Market Snapshot, 10:00 a.m. CT -- (VIP) -- November 15, 2013

November 15, 2013 03:56 AM

Corn futures are enjoying fractional to 3-cent gains this morning.

  • Weekly corn export sales of nearly 1.203 MMT for 2013-14 topped lofty expectations. This is giving bulls a slight advantage to wrap up the week.
  • Export commitments for the 2013-14 marketing year are running 110% ahead of year-ago levels; USDA expects exports for this marketing year to be up 91.5% over year-ago.
  • Gulf basis is steady to a penny higher this morning, continuing the basis strength trend this week. This indicates ongoing export demand strength.
  • But a large 2013 U.S. corn crop continues to temper gains.
  • Also, Argentina is enjoying favorable planting weather.
  • Outside markets are also mildly supportive this morning.

Soybean futures have softened to post losses in the mid- to upper teens.
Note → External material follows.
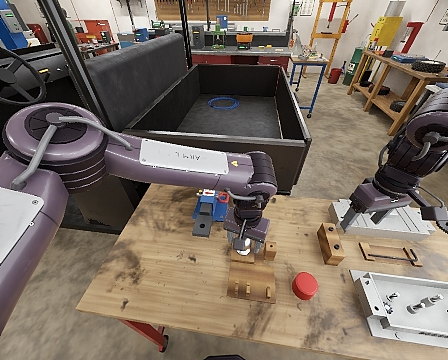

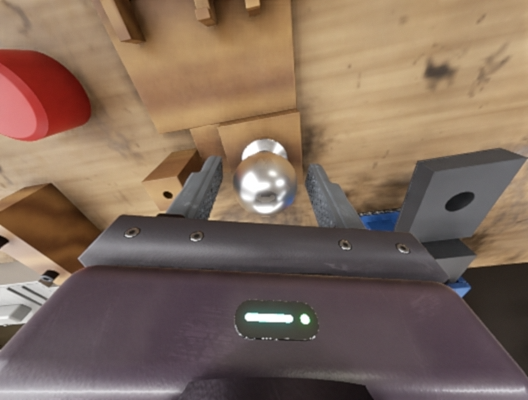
  • Funds are taking profits in the bean market to wrap up the week. Nearby contracts dipped below the psychological $13.00 level this morning, triggering sell stops.
  • Traders were disappointed by this morning's weekly soybean export sales of 848,500 MT for 2013-14 and 60,600 MT for 2014-15, which came in at the low end of expectations. The market is brushing off highly impressive exports in excess of 2.065 MMT.
  • Gulf basis if steady to 4 cents higher for 2013 delivery, signaling more announcements of export business may lie ahead.
  • Forecasts for rain in Brazil are expected to improve crop prospects in the country.
  • Traders are ignoring news China will continue purchasing soybeans for its state reserves from farmers in the country at prices 10% above current U.S. prices, which would likely keep domestic prices above global prices and lead to higher imports.

Wheat futures are mixed in the SRW market but steady to slightly lower in the HRW and HRS wheat markets.

  • Traders are focused on position evening to wrap up the week.
  • This morning's weekly export sales report confirmed ideas U.S. wheat is losing out on export business, as wheat sales fell short of expectations at 287,800 MT for 2013-14 and 900 MT for 2014-15.
  • News Ukraine's prime minister expects the country to harvest a record 61 MMT grain crop this year adds light pressure.
  • But the market is thus far respecting near-term levels of support.
  • Also, there has been an increase in daily sales announcements from private sources this week, which suggests next week's sales report should reflect an uptick in demand due to lower prices.

Live cattle futures are posting slight losses this morning. Feeder cattle futures are narrowly mixed with most contracts favoring the upside.

  • The cash cattle standoff continues, which is leaving traders to even positions as they wait for trade to get underway. Nearby futures are at a premium to last week's prices, opening the door for some light profit-taking.
  • Packers continue to deal with negative cutting margins and showlists are up slightly in most locations.
  • On the other hand, the overall supply situation is tight and boxed beef movement has improved this week amid a slight pullback in prices.
  • Yesterday, Choice boxed beef cuts fell 45 cents while Select rose 3 cents; movement was decent at 170 loads.
  • Feeder cattle futures are seeing a mix of followthrough buying after yesterday's gains and profit-taking on strength in the corn market.

Lean hog futures gapped higher on the open, leaving an island bottom. Most contracts are enjoying slight gains.

  • Ideas the downside was overdone yesterday is lifting the lean hog market to wrap up the week. This market has done an impressive job of filling gaps in recent weeks.
  • Adding light support was a 57-cent jump in the pork cutout value yesterday and strong movement of 465.83 loads.
  • While pork prices have generally softened this week, this has led to consistently strong movement.
  • But buying interest will likely remain limited to short-covering as supplies continue to rise seasonally and hog weights are at record highs.
  • This is keeping the cash hog market steady to lower.